EC, electrical conductivity; Ca, calcium; P, phosphorous; S, sulfur; Mg, magnesium; K, potassium; Na, sodium; SD, standard deviation * Significant difference at p < 0.05 using a t-test; NS, not significant.

). Spearman’s rank correlation analysis also showed a statistically significant relationship between the score and the EC-value, but not between the score and the other properties (

Table 2. Spearman’s rank correlation between the taste score and the properties of airag.

	N		EC *	pH	Ca	P	S	Mg	K	Na
Score	51	Spearman’s rho	−0.28	−0.04	−0.21	−0.11	−0.03	−0.05	−0.07	−0.05
		p-value	p < 0.05	NS	NS	NS	NS	NS	NS	NS

Score, evaluated score of airag; EC, electrical conductivity; Ca, calcium; P, phosphorous; S, sulfur; Mg, magnesium; K, potassium; Na, sodium; SD, standard deviation * Significant difference at p < 0.05 using a t-test; NS, not significant.

). From these results, we considered that relatively high EC-values lowered the taste scores of the airag.

4. Discussion

Bornaz et al. [6] showed that the fermentation of Arabian mare’s milk with lactic acid bacteria increased EC dramatically. They suggested that the factor of the increase in EC could be explained by the phenomenon in which minerals dissolve as ions due to the demineralization of micelles caused by the acidification of mare’s milk. The acidification is caused by the conversion of lactose to lactate as a result of the metabolism of lactic acid bacteria. Yoshida et al. [7] and Lanzanova et al. [8] measured the change of EC in bovine milk during lactic acid fermentation and concluded that it was useful to evaluate the growth and metabolic activity of lactic acid bacteria in milk. Mukchetti et al. [9] studied the mechanism of EC elevation in milk caused by acidification and found that both the fermentation of lactose to lactic acid and the acidification of milk changes the equilibria of the buffer systems and solubilizes casein-bound calcium, and phosphorus salts cause the elevation of EC. In this study, the mean EC-value of the high-score group was lower than that of the low-score group even though the degree of acidification (the mean pH-value) was similar between the two groups. Although the difference was not statistically significant, both calcium and phosphorus concentrations were slightly lower in the high-score group compared to the low-score group. This may have resulted in a difference in EC-values between the two groups, but requires further studies.
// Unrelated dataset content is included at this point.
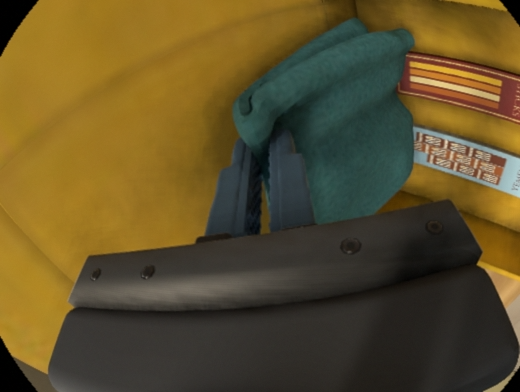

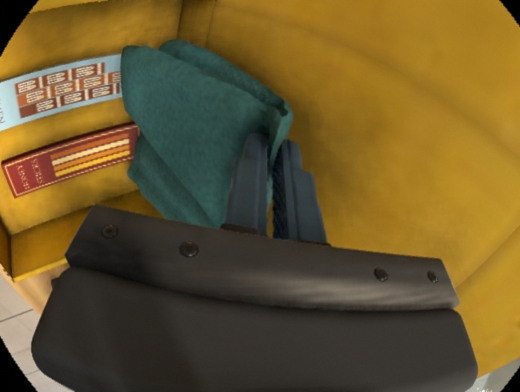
It is known that not only lactic acid bacteria but also many microorganisms, such as yeasts, are involved in airag [10,11,12,13,14,15], and both lactic acid bacteria and yeast have stimulatory and inhibitory effects on each other [16]. A change of EC was also observed in yeast cultures [17], and it was used to analyze the metabolic activity of lactic acid bacteria and yeasts during the lactic-acid‒alcohol fermentation of goat’s milk and mixtures of goat’s milk and mare’s milk [18]. Applying the above discussion to this study, the EC-value is considered to indicate the result of microbial metabolism activity.

To the best of our knowledge, this study is the first to investigate a relationship between sensory taste evaluation and the properties of airag and the first to determine the relationship of the sensory taste evaluation and the EC-value. Since the EC-value can be easily measured on site, it can be expected to be a useful indicator for controlling the domestic production of airag. A further study is also needed on the fermentation and the EC of airag.